Because this is a “righteous cause, Arjuna, no matter what happens, you win,” Krishna said, trying to console him. “If killed, you immediately enter heavem; if victorious, you acheive a great name and fame. Either way you triumph. So arise, Arjuna! Fight!”

 

But Arjuna is too afraid. His mind, he tells Krishna, is “restless, unsteady, turbulent, wild, stubborn; truly, it seems to me as hard to master as the wind.”Krishna stays firm. Life has put you here to fight this battle, and this is now your dharma, he says. So you must prepare your mind for what lies ahead. Don’t dwell on what the outcome of the battle might be. Don’t picture either you or your cousins lying in a pool of blood. You need to let your fears go, Krishna tells Arjuna. Bring your mind back from worrying about the future and focus on the here and now.

 

If you do that, Krisna continues, your mind will become calm. Arjuna, I’m telling you to become a man who “lets go of all results, whether good or bad, and is focused on the action alone.” You must be “content with whatever happens, unattached to pleasure or pain, success or failure.” And finally, Arjuna understands. He fights the war and leads the Pandavas to victory.

 

Synopsis

Krishna first appears to the broken-hearted Arjuna who is slumped and crying on the battlefield between the army’s of the Pandavas watching as his friends and neighbors on both sides shed blood. He asks God how this can be, how this killing can be right, and Krishna responds in a stern and loving manner. Krishna tells him,
“Only the man who is unmoved by sensations, the wise man indifferent to pleasure, to pain, is fit for becoming deathless.”
As they talk on the battlefield, Krishna pours his wisdom onto Arjuna like a sweet nectar. In beautiful, simple stanzas he tells him the power of non-attachment and the strength of Self it creates.
He tells Arjuna that we must act and fulfill our various duties while alive and then we must detach ourselves from their results if we want to maintain equanimity of mind.
We must act for action’s sake and go about our lives as an offering to God, rather as a means to benefit ourselves. If we are able to practice this, to harness this sense of detachment from the fruit’s of our actions, only then are we able to experience serenity of mind within our lifetime.

Conclusion

Even though, this is just a story about a mythical war, its message is clear and powerful. I think many people if not all struggle with a simiral question/problem at some point in their life.

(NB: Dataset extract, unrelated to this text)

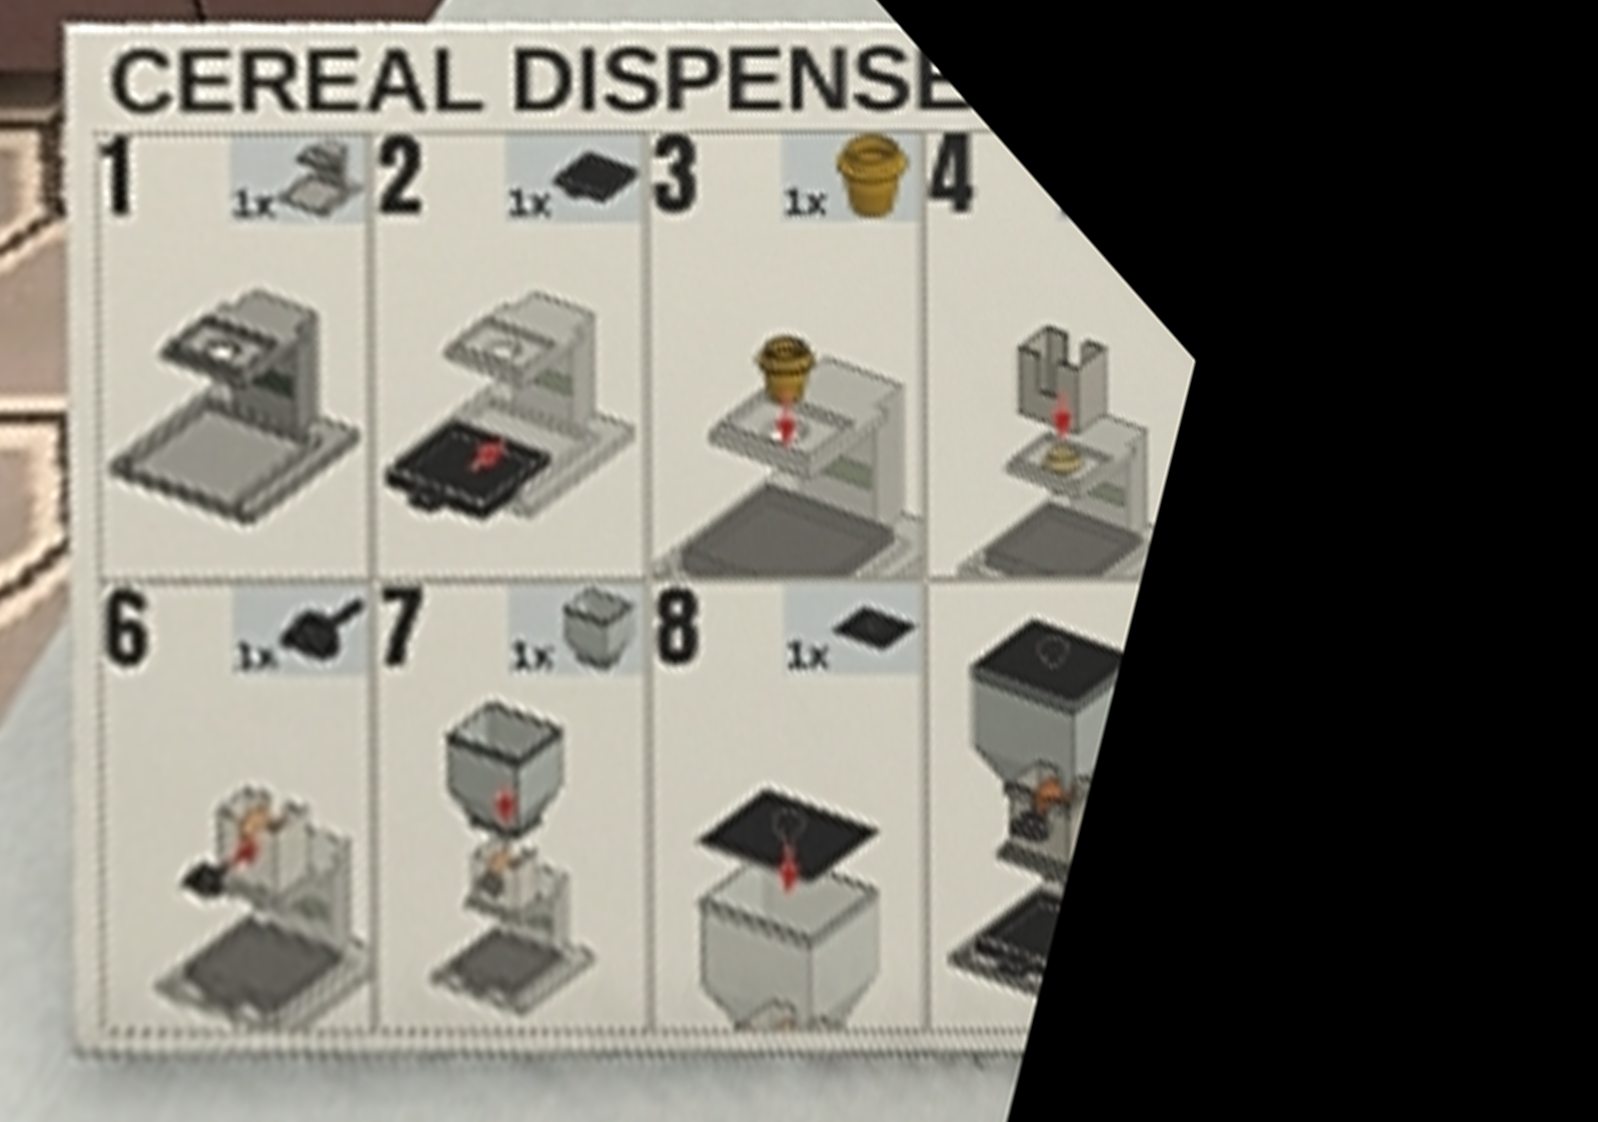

Even Mohandas Gandi himself, said of the Gita: “that under the guise of physical warfare it described the duel that perpetually went on in the hearts of mankind, and that physical warfare was brought in merely to make the description of the internal duel more alluring.”

The inner battle is in essence, the daily and individual struggle we must all wage between our good states of mind —clear thinking, compassion, tolerance, courage, humility, and so forth—and our bad emotions, such as anger, hatred, greed, vanity, evny, arrogance and fear.

So as the story and quotes tell, we need to strive towards equinimity of mind. Not to look at short term success or failure, win or loss. Not to worry about the future and what our actions will bring… but to get lost im the action itself, in the here and now. Without fear, without worry. Pleased and satisfied with whatever will be, because we are triumphant in either case of the outcome. Our work is beyond ourselves. We are not personally invested in it, so we have nothing to lose, nothing to gain. We take life as it is…Good as well as the bad doesn’t reach us. Our inner battle has been won, before we have gone to war. And that is why we are victorious!